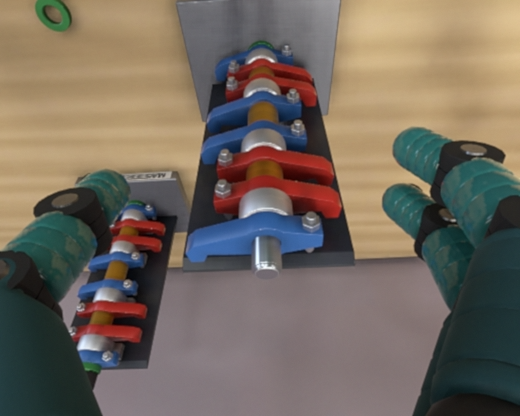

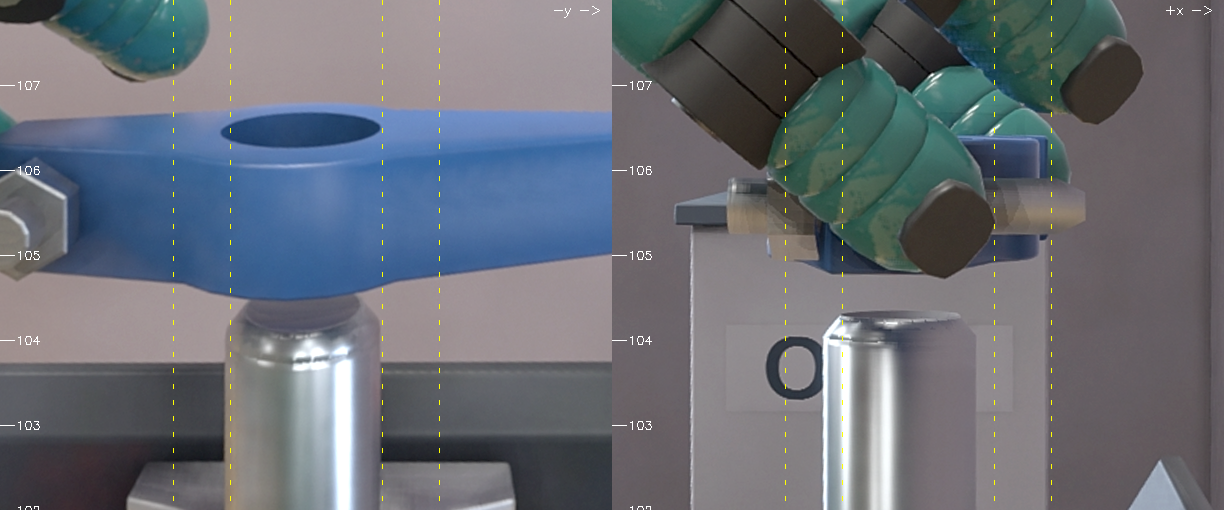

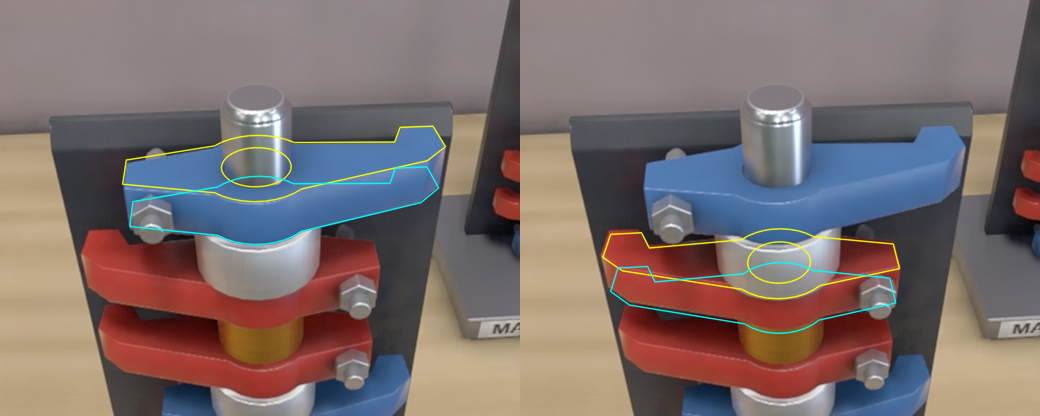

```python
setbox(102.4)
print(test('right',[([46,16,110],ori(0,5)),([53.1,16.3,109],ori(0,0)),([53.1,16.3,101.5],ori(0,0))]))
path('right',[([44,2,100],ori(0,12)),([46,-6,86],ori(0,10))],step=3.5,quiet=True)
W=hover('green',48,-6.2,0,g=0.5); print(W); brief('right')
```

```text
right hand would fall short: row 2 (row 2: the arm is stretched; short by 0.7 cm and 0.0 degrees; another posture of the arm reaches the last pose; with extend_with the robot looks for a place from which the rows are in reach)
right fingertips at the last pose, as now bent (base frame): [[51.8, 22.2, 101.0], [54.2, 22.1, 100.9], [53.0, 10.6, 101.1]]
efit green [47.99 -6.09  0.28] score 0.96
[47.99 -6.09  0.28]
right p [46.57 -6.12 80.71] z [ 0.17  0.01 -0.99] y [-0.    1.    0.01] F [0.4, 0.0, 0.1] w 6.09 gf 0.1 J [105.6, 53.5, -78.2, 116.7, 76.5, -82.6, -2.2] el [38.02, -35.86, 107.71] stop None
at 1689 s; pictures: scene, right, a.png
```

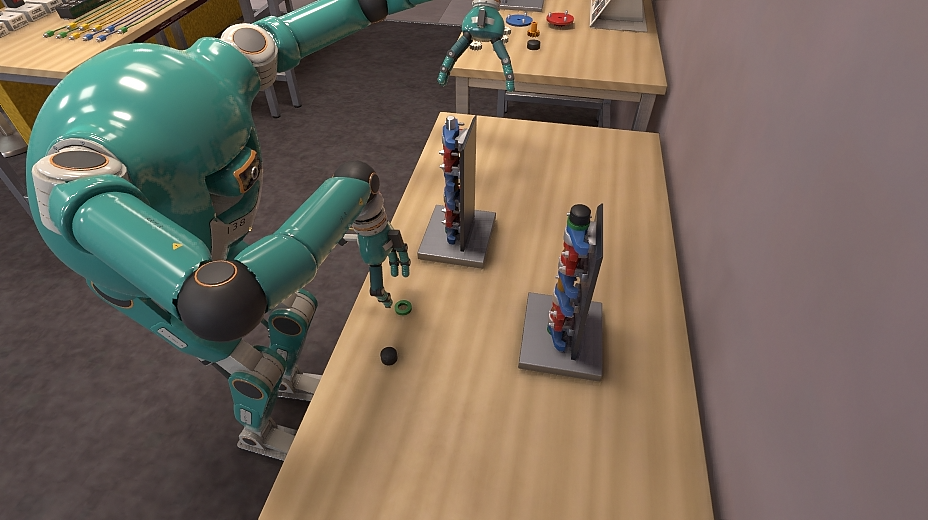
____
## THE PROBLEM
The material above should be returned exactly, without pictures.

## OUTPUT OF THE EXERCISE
```python
setbox(102.4)
print(test('right',[([46,16,110],ori(0,5)),([53.1,16.3,109],ori(0,0)),([53.1,16.3,101.5],ori(0,0))]))
path('right',[([44,2,100],ori(0,12)),([46,-6,86],ori(0,10))],step=3.5,quiet=True)
W=hover('green',48,-6.2,0,g=0.5); print(W); brief('right')
```

```text
right hand would fall short: row 2 (row 2: the arm is stretched; short by 0.7 cm and 0.0 degrees; another posture of the arm reaches the last pose; with extend_with the robot looks for a place from which the rows are in reach)
right fingertips at the last pose, as now bent (base frame): [[51.8, 22.2, 101.0], [54.2, 22.1, 100.9], [53.0, 10.6, 101.1]]
efit green [47.99 -6.09  0.28] score 0.96
[47.99 -6.09  0.28]
right p [46.57 -6.12 80.71] z [ 0.17  0.01 -0.99] y [-0.    1.    0.01] F [0.4, 0.0, 0.1] w 6.09 gf 0.1 J [105.6, 53.5, -78.2, 116.7, 76.5, -82.6, -2.2] el [38.02, -35.86, 107.71] stop None
at 1689 s; pictures: scene, right, a.png
```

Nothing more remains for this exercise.